In comparison with WMK, our protocol is about 4–5x slower when running AES and DES over the LAN. However, for input/output intensive applications like Compare and Hamming, the overall performance of our protocol is very close, and can even be 30–80% faster than WMK, especially in the WAN setting.

Fig. 10.
figure 10

Applications performance. (Measurements are averaged over 10 executions. The numbers don’t include the setup cost, i.e., for the base OTs and ZK proof of Step 5b.)

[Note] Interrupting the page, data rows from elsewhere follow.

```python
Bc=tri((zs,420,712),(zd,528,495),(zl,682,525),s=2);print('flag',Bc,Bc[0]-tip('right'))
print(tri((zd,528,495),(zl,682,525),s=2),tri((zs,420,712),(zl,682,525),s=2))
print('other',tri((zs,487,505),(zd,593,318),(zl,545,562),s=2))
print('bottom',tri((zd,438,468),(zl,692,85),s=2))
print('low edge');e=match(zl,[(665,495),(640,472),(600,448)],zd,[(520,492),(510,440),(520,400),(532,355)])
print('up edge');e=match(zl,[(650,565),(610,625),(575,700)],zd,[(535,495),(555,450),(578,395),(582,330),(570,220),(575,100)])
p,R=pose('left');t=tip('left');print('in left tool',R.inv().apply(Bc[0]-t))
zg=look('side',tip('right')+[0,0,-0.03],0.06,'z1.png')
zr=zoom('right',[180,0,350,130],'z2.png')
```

Cut-and-Choose Larger Circuit Components. We used AES as an example application to study the potential benefit of JIMU’s support of cut-and-choosing larger circuit components. We adopted the strategy of Huang et al. [19] with which the only components using non-XOR gates are SubBytes (each has 34 ANDs if Boyar and Peralta’s SubByte circuit is used [6]). We compared the approach where SubBytes are the basic unit of cut-and-choose with that of cut-and-choosing individual ANDs. Figure 11 shows the detailed comparison on how the protocol parameters and performance are affected by increasing the size of basic cut-and-choose units. For running the same application (a column of Fig. 11), cut-and-choosing SubBytes may require using larger B than cut-and-choosing ANDs because N will be 34x smaller. However, much overhead for enabling wire-soldering can be saved for all internal wire connections. We observe 45%–60% savings in time and 50%–60% savings in bandwidth when SubBytes are treated as the basic cut-and-choose units while the savings increase as the number of AES circuits involved in the application increases.

Fig. 11.
figure 11

Benefits of cut-and-choosing larger components.